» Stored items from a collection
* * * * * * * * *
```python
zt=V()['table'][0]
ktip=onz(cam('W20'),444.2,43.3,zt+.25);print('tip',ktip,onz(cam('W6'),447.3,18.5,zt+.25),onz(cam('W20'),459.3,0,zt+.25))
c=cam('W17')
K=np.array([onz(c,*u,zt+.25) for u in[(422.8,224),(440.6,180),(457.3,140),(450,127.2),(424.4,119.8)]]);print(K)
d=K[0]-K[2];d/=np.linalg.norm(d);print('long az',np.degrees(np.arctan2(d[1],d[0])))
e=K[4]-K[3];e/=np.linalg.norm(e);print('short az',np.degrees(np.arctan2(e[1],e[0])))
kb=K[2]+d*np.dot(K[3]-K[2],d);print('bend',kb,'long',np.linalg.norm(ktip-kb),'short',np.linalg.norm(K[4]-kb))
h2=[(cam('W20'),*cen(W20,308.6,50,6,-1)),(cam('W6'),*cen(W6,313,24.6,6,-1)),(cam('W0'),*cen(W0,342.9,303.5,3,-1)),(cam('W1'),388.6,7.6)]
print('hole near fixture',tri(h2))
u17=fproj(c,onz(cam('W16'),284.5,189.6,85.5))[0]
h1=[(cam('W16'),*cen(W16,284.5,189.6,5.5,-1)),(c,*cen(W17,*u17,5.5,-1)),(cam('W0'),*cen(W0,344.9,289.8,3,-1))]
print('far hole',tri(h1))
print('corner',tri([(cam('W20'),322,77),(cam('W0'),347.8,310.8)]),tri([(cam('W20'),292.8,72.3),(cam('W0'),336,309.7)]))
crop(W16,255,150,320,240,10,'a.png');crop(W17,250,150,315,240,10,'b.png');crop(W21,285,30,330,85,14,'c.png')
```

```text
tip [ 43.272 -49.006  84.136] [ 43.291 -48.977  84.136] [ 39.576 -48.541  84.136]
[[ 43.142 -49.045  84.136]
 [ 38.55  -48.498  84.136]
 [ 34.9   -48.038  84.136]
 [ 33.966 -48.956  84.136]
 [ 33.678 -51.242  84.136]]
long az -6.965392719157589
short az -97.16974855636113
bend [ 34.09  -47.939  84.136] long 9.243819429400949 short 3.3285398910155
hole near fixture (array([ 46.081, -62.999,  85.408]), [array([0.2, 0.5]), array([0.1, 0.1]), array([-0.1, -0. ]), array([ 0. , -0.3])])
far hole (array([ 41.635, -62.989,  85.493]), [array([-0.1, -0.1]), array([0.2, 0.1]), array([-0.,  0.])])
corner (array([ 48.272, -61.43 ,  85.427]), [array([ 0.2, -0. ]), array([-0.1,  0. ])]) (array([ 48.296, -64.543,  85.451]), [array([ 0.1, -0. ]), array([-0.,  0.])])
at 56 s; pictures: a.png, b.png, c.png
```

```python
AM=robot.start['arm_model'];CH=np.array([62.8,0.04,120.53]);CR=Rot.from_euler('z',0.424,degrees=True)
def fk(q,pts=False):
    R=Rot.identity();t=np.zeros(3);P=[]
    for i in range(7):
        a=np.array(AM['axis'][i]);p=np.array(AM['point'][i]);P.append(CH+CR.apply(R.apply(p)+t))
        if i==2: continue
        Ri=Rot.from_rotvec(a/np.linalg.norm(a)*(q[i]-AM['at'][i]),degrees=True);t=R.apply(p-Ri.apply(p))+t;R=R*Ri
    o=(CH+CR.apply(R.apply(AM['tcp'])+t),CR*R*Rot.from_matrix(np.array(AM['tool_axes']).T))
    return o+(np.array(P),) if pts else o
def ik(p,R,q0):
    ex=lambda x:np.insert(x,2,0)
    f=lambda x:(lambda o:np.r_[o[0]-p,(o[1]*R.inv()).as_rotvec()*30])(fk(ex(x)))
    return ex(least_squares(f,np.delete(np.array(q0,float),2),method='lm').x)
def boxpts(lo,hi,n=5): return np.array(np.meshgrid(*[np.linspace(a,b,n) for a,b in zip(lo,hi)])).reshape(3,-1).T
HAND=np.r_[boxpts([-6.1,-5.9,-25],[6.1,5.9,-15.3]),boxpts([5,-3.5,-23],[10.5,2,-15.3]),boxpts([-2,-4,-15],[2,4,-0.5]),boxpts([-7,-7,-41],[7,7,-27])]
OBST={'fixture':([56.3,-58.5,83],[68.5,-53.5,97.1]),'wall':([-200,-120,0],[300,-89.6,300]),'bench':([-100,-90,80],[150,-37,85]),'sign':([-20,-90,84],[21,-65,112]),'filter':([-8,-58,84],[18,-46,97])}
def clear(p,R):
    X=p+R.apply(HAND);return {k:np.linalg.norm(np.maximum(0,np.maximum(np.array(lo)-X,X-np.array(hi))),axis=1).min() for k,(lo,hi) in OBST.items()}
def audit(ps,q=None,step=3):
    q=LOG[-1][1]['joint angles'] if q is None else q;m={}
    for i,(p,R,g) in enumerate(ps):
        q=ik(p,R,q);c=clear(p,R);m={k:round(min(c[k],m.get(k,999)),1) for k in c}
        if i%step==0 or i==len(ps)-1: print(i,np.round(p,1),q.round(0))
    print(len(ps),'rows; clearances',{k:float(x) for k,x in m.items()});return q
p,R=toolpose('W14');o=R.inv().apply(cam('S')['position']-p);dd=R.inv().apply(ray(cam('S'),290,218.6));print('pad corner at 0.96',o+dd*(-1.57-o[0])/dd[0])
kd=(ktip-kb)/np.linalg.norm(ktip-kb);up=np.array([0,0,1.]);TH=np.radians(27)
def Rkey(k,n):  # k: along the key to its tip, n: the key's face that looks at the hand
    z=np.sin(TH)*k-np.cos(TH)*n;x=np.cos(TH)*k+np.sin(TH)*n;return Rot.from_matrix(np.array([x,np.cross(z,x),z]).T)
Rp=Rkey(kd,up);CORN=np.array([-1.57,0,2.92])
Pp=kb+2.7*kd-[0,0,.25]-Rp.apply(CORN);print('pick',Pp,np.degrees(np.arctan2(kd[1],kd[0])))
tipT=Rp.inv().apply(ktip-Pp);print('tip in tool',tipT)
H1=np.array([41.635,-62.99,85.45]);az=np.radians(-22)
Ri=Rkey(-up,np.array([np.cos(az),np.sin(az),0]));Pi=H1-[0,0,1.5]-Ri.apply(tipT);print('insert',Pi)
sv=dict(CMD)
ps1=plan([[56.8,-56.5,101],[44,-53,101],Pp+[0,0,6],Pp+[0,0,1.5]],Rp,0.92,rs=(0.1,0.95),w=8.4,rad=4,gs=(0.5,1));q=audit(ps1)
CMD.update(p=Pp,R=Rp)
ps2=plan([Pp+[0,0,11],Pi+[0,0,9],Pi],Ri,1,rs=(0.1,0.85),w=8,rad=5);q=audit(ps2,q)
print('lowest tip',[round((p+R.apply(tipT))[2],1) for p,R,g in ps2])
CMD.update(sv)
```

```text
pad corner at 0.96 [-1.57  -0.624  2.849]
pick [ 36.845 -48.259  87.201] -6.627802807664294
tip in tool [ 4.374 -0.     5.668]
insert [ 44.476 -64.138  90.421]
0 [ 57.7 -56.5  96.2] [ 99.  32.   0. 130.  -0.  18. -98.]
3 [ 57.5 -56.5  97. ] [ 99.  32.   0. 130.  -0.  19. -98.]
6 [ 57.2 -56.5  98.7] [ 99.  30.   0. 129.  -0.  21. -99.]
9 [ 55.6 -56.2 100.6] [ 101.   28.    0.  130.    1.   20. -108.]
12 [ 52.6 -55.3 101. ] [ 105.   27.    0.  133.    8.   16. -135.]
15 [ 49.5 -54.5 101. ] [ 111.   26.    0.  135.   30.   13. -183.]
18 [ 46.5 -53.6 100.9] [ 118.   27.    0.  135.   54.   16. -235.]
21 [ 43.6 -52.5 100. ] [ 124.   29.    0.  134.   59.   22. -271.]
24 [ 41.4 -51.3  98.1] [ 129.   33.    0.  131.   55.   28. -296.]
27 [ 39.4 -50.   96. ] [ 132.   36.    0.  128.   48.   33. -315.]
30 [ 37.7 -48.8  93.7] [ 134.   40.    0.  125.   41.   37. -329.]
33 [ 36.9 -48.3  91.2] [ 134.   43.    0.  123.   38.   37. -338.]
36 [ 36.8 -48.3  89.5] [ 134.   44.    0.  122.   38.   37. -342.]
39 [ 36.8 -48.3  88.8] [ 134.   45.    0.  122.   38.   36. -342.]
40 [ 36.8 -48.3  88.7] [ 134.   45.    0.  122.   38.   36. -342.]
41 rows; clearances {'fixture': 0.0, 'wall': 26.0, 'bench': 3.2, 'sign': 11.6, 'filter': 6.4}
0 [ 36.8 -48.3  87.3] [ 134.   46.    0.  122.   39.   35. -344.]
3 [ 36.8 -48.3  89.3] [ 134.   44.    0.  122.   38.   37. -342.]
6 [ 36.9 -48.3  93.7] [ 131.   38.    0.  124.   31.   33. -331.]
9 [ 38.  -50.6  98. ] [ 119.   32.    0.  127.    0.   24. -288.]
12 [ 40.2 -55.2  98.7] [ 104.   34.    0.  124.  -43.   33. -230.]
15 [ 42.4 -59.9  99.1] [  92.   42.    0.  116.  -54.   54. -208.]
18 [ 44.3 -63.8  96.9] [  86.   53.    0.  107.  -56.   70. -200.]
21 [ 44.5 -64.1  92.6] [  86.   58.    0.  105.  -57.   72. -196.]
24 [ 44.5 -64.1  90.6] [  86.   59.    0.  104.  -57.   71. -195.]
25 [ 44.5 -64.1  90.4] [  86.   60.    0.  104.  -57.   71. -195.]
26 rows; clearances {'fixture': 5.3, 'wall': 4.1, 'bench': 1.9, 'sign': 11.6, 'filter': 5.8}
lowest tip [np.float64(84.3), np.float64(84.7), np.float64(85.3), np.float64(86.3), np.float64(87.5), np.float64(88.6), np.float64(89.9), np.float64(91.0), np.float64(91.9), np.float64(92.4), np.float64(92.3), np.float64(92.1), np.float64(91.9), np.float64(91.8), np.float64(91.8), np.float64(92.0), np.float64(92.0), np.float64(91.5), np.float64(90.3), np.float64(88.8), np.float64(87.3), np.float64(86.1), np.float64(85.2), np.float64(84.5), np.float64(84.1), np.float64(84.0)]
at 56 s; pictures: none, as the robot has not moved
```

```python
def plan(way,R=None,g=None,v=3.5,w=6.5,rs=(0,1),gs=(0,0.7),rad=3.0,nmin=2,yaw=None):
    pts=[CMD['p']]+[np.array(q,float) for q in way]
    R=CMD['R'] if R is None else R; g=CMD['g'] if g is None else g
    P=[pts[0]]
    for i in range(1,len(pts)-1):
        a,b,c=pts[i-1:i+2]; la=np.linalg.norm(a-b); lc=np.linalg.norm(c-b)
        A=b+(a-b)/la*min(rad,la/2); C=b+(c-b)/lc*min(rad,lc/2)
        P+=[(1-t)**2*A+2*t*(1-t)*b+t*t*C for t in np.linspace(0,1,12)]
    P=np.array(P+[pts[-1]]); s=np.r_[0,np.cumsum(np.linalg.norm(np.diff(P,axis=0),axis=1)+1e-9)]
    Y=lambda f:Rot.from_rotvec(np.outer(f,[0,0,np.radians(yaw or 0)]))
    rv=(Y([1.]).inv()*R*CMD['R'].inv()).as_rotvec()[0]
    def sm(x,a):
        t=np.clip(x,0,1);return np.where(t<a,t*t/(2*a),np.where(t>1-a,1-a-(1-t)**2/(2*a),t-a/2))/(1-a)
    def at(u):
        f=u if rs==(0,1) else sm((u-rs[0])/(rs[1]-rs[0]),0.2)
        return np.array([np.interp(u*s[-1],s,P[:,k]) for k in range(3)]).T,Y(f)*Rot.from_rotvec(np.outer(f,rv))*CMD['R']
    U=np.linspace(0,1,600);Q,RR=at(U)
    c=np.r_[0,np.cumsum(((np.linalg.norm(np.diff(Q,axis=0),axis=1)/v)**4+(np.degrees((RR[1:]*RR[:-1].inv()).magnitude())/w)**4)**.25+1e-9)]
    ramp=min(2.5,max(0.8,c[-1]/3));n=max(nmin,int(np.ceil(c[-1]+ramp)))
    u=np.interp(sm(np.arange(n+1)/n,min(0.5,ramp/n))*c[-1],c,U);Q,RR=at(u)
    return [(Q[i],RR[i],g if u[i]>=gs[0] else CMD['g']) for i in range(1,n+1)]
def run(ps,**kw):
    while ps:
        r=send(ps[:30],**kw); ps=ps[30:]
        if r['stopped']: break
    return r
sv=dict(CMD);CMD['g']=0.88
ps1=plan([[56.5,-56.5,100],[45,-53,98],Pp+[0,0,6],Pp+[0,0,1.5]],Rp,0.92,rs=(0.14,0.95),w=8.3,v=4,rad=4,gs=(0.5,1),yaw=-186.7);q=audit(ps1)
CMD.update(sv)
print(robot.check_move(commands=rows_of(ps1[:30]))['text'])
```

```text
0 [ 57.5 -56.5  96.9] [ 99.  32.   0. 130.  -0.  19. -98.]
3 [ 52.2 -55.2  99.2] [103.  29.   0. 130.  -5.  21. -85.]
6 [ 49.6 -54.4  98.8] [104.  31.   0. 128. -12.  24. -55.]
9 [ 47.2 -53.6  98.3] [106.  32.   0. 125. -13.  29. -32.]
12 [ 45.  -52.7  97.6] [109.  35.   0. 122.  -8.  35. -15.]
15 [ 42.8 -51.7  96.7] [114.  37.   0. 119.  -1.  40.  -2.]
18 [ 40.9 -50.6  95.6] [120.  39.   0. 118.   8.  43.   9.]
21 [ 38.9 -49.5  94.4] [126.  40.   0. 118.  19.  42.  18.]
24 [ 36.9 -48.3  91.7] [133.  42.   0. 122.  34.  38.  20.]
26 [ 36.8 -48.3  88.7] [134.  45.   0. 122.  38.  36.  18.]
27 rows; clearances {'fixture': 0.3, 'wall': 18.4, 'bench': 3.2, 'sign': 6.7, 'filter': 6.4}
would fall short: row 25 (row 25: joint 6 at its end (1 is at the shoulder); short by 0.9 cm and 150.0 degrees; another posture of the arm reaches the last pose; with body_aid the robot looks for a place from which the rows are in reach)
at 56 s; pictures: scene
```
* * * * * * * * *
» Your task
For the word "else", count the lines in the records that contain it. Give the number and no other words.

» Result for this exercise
5